То, посредством чего она констатируется, суть язык, включая мимику, жестикуляцию, осязание других тел, указывание пальцем и тому подобное, хотя это и не нарушает абсолютную изоляцию сфер сознания. Это выдающееся значение языка, всеобщего языка, уже было разъяснено Людвигом Витгенштейном. Далее, быть может, ожидают услышать затасканный анекдот о заключении по аналогии с некоторой другой личностью, но эта история не более, чем полуправда, так как младенец, для которого улыбка матери — все, не выводит никаких заключений по аналогии, когда мать пошлепывает его в знак дружеского понимания.

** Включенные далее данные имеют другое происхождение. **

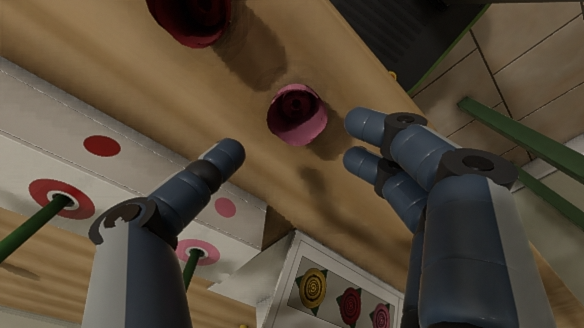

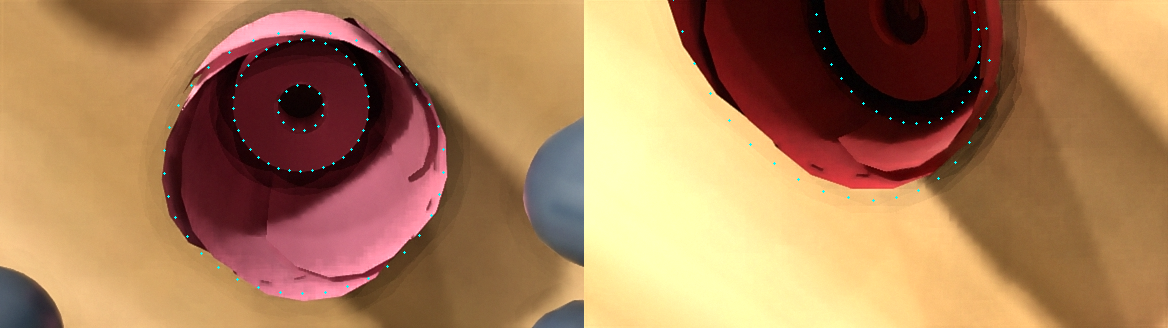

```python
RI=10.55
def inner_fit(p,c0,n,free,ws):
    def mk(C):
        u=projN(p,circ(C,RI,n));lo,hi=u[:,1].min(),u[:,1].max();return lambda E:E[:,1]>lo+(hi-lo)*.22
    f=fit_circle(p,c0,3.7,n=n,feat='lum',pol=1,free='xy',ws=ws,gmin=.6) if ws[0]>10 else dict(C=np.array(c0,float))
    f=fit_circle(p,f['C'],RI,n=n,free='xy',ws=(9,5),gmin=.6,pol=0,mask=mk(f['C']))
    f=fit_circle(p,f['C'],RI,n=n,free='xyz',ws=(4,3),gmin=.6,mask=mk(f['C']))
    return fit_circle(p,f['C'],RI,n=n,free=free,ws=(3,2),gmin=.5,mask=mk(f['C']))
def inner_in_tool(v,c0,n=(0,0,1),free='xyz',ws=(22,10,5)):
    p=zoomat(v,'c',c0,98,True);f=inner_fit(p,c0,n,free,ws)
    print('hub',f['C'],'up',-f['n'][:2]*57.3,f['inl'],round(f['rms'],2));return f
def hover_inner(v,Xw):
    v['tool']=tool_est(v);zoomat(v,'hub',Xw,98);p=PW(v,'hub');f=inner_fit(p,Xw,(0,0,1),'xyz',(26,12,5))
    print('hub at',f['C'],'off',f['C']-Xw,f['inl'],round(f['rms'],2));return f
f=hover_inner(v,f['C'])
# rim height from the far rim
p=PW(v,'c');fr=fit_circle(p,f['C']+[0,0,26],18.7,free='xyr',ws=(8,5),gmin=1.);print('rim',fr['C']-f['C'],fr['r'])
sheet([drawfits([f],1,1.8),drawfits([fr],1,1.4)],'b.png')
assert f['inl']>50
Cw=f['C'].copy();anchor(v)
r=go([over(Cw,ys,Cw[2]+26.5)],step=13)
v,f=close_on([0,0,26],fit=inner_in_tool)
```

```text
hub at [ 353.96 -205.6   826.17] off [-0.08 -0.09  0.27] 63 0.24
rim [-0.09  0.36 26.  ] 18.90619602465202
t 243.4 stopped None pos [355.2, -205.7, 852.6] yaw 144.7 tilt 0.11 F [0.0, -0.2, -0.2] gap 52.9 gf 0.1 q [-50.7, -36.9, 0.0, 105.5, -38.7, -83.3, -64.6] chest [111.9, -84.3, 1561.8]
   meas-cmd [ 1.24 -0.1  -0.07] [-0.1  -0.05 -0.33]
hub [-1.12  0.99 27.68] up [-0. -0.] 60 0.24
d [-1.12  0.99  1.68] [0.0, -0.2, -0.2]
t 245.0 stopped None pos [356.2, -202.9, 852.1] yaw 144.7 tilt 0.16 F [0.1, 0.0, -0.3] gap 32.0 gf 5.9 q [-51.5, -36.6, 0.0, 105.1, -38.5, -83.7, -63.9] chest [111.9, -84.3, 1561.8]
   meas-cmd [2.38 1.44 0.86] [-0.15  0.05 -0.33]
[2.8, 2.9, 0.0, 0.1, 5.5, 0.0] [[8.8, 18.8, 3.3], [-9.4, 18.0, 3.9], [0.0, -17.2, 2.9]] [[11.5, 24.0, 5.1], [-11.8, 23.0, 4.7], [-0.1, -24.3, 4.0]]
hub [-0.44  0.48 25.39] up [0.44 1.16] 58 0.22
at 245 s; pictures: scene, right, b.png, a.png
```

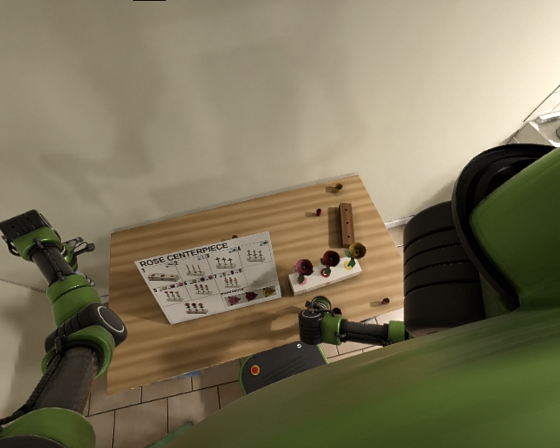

Справедливо, конечно, что лишь ничтожная часть того, что один из нас называет своей картиной мира. восходит к нашему собственному чувственному опыту. Несравненно большая часть восходит к чужому опыту и к сообщениям, причем часто львиная его доля падает не на сообщения живых людей, а на законсервированные в рукописях и книгах языковые сообщения.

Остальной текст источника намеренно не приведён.